On Tue, May 12, 2020 at 4:29 PM Nicolas Grekas <nicolas.grekas+...@gmail.com>
wrote:

> Hi Nikita,
>
> Thanks for another nice RFC.
>
> This was previously discussed in https://externals.io/message/108841, but
>> I
>> figured it would make sense to create an RFC for this change:
>> https://wiki.php.net/rfc/stable_sorting
>>
>> As before, the implementation approach is to stick with the existing qsort
>> and use a fallback comparison criterion, which is cheap to implement
>> internally. The obvious alternative is to use a stable base sort like
>> Timsort. I gave this a quick try in
>> https://github.com/php/php-src/pull/5559,
>> and it does better in some cases (already sorted data) and worse in others
>> (random data). I don't plan to pursue this direction personally. (It may
>> also be interesting to use pdqsort as the unstable base, which should make
>> the "already sorted" case faster.)
>>
>
> IIRC, in PHP 5 sorting was stable. Then PHP 7 made it unstable. That was
> something to account for when migrating - BC break inside.
>

In PHP 5 sorting was unstable. In PHP 7 sorting became stable for arrays
with 16 elements or less.

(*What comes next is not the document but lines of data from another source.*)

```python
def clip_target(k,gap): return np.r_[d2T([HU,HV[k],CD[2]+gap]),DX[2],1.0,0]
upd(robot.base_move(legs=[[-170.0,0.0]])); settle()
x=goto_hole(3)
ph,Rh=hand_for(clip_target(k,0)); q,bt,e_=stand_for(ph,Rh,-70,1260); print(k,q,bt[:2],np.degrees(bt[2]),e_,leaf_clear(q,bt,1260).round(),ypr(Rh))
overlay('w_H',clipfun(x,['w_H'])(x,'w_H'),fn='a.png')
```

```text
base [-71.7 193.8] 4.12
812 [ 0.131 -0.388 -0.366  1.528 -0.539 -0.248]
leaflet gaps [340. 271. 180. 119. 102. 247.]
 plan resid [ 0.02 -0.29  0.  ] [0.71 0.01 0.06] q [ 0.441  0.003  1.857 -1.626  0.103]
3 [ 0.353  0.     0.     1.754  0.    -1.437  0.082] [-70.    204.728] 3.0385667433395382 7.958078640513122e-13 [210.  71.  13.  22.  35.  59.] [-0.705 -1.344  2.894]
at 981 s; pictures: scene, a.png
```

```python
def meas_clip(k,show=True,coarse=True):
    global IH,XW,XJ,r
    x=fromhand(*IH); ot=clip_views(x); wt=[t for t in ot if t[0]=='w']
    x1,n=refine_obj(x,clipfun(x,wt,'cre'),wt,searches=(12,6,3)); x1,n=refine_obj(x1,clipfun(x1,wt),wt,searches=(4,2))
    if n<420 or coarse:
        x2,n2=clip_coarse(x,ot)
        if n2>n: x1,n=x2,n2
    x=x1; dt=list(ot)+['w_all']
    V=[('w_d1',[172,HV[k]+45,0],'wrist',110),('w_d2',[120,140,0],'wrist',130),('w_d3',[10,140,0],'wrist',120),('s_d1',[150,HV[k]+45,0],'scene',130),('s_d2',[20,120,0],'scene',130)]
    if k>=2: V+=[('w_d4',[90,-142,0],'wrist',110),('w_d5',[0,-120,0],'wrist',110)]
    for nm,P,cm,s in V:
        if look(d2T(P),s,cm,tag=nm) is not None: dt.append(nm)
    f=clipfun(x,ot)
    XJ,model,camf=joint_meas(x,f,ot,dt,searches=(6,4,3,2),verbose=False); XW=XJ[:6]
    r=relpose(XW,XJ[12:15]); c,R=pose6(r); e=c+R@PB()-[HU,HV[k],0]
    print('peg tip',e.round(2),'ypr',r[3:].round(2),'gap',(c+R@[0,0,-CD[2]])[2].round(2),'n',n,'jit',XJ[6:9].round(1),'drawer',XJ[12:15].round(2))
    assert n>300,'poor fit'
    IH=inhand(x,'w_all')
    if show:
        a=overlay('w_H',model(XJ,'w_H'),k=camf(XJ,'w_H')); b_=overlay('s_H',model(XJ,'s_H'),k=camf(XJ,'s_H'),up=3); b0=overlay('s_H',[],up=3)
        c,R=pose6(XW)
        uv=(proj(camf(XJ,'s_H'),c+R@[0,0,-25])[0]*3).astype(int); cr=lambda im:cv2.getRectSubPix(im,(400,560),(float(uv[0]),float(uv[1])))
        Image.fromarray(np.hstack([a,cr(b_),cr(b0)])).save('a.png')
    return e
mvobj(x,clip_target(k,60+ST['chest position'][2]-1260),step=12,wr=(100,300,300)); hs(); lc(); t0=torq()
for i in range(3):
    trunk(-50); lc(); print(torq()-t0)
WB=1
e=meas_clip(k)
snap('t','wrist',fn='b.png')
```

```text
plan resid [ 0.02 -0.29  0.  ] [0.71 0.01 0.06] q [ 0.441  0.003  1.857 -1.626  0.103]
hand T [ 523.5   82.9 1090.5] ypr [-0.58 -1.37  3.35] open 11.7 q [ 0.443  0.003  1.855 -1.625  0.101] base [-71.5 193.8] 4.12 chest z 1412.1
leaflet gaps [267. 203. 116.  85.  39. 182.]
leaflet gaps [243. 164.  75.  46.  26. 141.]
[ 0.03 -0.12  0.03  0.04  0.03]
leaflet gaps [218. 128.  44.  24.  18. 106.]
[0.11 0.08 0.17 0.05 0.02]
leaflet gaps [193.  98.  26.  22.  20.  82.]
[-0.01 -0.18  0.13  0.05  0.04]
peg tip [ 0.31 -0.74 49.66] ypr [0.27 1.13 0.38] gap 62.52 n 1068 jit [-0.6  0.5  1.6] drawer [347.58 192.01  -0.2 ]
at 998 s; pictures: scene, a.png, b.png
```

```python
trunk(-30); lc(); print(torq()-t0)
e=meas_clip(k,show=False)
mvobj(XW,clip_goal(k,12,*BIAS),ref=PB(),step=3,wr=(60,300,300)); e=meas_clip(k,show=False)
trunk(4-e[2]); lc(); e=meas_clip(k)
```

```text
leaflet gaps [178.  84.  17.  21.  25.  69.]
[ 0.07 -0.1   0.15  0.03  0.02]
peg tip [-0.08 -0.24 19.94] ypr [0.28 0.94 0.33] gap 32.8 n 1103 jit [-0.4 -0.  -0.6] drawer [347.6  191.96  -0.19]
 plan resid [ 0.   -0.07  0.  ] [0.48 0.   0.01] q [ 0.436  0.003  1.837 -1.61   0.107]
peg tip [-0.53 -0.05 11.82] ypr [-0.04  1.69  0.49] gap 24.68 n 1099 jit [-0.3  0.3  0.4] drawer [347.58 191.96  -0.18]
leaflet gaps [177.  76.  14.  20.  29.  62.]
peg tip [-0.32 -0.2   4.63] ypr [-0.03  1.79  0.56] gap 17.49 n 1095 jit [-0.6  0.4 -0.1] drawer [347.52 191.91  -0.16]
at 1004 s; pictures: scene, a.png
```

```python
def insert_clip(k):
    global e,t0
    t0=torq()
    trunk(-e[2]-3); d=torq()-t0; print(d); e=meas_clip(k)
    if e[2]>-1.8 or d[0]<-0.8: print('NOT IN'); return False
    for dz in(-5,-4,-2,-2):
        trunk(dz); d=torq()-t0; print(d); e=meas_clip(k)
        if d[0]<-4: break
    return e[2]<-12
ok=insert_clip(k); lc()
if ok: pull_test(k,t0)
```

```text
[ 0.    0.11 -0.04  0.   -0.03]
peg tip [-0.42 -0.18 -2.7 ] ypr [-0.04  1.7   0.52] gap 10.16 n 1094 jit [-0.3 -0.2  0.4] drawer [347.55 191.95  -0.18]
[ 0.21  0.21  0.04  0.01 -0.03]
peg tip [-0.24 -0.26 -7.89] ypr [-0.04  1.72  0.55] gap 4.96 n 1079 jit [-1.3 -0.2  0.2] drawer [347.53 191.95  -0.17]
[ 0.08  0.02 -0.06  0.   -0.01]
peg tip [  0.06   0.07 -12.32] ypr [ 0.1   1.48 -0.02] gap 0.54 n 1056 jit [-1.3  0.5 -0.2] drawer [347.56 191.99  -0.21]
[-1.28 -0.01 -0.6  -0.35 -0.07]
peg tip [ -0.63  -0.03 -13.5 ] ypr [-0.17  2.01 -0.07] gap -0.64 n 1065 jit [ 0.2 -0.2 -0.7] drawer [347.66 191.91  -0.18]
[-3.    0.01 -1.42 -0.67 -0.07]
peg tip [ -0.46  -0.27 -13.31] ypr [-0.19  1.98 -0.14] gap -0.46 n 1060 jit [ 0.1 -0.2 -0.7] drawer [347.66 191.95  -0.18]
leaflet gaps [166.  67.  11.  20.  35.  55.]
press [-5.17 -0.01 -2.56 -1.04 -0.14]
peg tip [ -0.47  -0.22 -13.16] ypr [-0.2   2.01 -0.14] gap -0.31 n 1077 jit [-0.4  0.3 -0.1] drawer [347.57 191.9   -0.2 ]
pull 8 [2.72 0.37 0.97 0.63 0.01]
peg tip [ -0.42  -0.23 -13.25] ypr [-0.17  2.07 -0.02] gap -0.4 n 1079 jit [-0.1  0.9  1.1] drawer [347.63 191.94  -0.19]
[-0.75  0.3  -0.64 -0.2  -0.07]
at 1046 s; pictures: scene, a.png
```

In PHP 8 sorting would become stable for *all*
arrays.


> On my side, I would very much prefer a new sorting flag, to be 200% sure
> of the behavior:
> sort($array, SORT_STABLE)
>
> That would allow ppl that don't care about stability to let the engine go
> with the fastest algorithm.
>

I'd prefer to avoid an extra option. PHP is a high-level language, and the
user should not have to concern themselves with sort stability
considerations. I'd go for a flag if stable sorting had a huge perf impact.
But as it doesn't, I don't see the point in an option.